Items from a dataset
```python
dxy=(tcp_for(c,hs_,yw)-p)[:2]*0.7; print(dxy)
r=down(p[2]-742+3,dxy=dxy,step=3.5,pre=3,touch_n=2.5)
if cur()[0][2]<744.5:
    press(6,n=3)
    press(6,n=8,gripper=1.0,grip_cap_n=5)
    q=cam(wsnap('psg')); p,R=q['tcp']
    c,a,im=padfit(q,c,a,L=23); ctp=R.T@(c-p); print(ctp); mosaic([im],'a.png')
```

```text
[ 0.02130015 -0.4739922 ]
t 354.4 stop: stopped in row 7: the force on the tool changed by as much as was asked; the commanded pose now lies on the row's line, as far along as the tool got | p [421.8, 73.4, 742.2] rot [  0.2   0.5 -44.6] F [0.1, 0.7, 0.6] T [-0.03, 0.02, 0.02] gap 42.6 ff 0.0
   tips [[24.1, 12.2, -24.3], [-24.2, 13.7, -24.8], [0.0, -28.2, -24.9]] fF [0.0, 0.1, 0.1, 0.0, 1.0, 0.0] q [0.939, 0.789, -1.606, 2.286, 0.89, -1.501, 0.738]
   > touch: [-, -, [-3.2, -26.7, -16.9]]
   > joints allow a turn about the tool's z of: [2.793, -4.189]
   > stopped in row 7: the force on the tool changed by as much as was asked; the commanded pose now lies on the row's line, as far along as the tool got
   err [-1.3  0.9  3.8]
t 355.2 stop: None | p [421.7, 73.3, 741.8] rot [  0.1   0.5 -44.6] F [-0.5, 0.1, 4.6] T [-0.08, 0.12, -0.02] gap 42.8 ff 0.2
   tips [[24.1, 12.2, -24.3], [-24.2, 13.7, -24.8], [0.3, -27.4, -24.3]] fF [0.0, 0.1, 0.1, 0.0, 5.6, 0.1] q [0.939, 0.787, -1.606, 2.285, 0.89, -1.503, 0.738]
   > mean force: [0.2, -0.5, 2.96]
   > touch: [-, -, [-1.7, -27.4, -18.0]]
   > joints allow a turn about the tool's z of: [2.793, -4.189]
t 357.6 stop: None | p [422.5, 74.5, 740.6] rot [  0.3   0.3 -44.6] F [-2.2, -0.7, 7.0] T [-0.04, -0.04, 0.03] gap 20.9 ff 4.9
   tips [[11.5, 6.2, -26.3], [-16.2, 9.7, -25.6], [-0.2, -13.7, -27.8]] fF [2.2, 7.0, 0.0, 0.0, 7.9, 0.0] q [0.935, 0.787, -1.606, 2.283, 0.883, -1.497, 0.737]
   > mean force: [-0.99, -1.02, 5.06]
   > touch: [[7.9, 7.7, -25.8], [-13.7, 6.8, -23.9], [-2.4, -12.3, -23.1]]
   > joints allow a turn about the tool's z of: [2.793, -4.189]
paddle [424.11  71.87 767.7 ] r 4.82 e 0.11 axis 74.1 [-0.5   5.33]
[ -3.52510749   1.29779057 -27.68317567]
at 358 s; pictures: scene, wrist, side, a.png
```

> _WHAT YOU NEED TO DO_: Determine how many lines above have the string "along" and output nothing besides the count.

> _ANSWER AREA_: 2